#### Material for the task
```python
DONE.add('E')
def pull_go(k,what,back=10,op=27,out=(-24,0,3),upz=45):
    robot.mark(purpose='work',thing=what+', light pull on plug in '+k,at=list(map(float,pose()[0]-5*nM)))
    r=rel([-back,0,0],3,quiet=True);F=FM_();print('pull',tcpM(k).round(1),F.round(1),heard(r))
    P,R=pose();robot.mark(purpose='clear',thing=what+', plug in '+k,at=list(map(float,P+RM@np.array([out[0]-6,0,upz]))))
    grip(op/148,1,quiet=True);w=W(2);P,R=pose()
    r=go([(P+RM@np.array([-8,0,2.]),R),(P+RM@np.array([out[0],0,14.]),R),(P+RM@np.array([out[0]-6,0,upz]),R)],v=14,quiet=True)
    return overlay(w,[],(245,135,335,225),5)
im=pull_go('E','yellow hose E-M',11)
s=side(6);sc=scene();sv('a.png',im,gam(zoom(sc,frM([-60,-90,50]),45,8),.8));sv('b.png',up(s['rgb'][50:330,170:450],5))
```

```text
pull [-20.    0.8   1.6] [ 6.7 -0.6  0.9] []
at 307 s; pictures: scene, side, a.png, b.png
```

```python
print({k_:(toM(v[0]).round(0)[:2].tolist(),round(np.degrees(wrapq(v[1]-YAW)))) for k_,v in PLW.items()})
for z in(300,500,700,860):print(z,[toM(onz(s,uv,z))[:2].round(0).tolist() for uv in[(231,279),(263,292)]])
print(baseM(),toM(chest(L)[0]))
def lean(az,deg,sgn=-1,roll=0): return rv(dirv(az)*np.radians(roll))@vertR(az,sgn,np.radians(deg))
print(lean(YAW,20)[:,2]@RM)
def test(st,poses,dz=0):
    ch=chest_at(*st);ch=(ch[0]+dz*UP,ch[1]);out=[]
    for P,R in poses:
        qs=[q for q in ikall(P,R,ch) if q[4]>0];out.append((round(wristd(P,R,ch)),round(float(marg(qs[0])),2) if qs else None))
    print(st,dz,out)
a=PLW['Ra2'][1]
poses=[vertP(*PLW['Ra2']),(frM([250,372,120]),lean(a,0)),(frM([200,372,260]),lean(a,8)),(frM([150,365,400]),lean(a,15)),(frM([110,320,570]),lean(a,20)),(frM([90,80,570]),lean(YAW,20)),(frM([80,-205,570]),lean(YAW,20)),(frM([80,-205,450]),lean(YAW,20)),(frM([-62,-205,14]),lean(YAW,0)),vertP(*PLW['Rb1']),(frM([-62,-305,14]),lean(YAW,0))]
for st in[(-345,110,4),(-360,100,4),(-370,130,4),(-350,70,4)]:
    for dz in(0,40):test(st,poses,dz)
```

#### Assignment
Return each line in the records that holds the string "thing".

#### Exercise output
    robot.mark(purpose='work',thing=what+', light pull on plug in '+k,at=list(map(float,pose()[0]-5*nM)))
    P,R=pose();robot.mark(purpose='clear',thing=what+', plug in '+k,at=list(map(float,P+RM@np.array([out[0]-6,0,upz]))))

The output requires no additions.